Chrzest bojowy „Kota Morskiego” odbył się w tym samym 1982 roku, podczas wojny o Falklandy. W tym czasie system obrony powietrznej Sea Cat był często jedyną stosunkowo skuteczną bronią przeciwlotniczą na wielu brytyjskich okrętach zbudowanych pod koniec lat 50. i w połowie lat 60. XX wieku. Pomimo niewielkiego zasięgu ognia i niskiej prędkości lotu pocisków i celności, duża liczba kompleksu i względna taniość pocisków odegrała rolę w ochronie brytyjskich okrętów przed nalotami. Zdarzały się przypadki, gdy argentyńskie samoloty bojowe zatrzymywały atak i odwracały się, zauważając wystrzelenie pocisku przeciwlotniczego, czyli uruchomiono „efekt odstraszający”. Jednak „Sea Cat” był absolutnie bezsilny przed ASC „Exocet”.

Obraz
Obraz

W sumie do argentyńskich samolotów bojowych wystrzelono ponad 80 pocisków Sea Cat. Według samych Brytyjczyków pociski te zestrzeliły tylko jeden A-4S Skyhawk. Stało się to 25 maja, rakieta została wystrzelona z fregaty Yarmouth.

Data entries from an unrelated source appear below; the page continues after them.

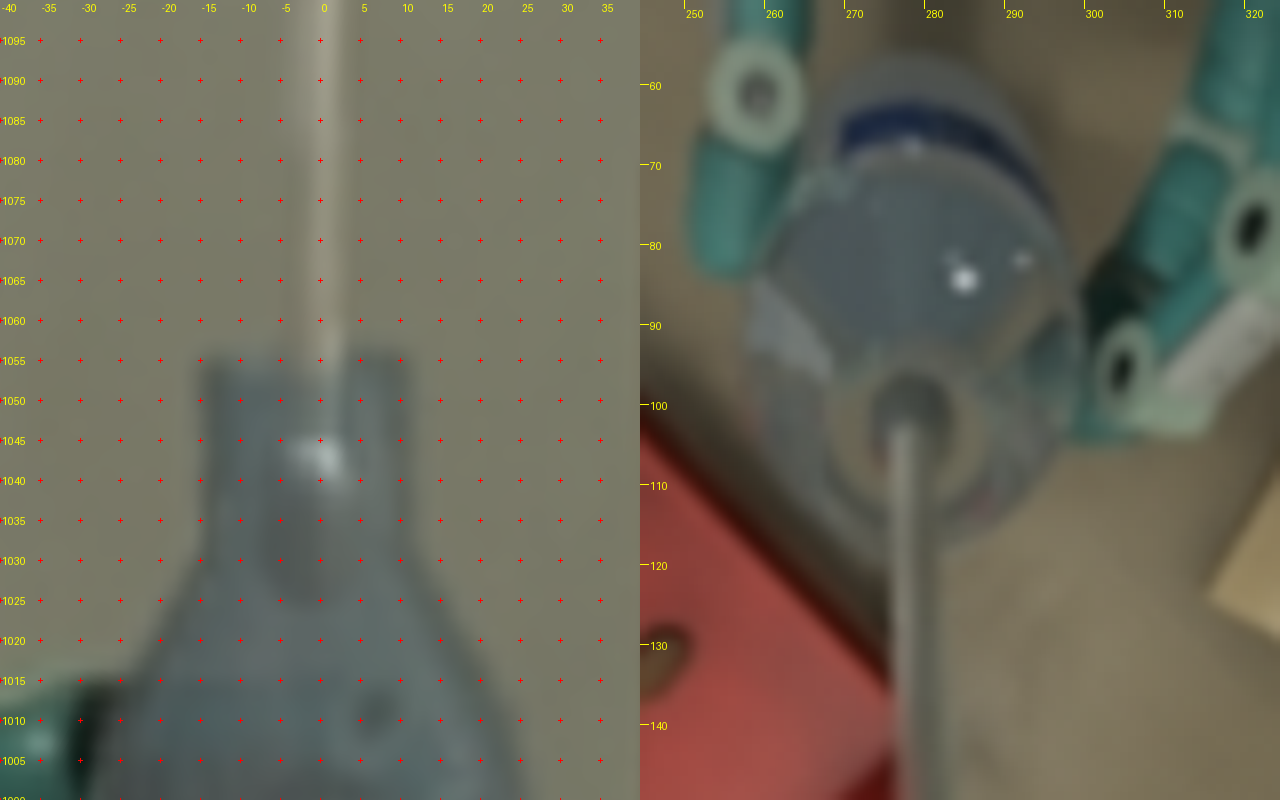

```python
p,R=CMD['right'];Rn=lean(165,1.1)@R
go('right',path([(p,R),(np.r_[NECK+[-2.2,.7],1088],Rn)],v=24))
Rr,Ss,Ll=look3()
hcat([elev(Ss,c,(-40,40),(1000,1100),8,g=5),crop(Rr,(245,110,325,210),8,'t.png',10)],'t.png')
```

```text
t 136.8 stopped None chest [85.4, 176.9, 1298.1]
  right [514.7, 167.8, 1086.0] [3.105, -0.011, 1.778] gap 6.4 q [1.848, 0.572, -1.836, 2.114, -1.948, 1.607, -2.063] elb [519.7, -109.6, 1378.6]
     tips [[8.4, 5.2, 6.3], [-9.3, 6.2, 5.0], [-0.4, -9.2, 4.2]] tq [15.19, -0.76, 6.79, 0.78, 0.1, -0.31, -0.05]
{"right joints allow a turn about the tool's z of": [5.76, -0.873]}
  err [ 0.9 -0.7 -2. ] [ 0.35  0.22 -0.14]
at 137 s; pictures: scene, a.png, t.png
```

Oprócz morskiego systemu obrony przeciwlotniczej Sea Cat istniał jego wariant lądowy Tigercat oraz system uzbrojenia śmigłowca Hellcat, ale systemy te nie były tak rozpowszechnione.

Morski system obrony przeciwlotniczej Sea Cat oprócz Wielkiej Brytanii służył w marynarce wojennej 15 krajów: Argentyny, Australii, Brazylii, Wenezueli, Indii, Iranu, Libii, Malezji, Nigerii, Holandii, Nowej Zelandii, Tajlandii, Niemcy, Chile i Szwecja. Obecnie Sea Cat został wycofany z eksploatacji prawie wszędzie.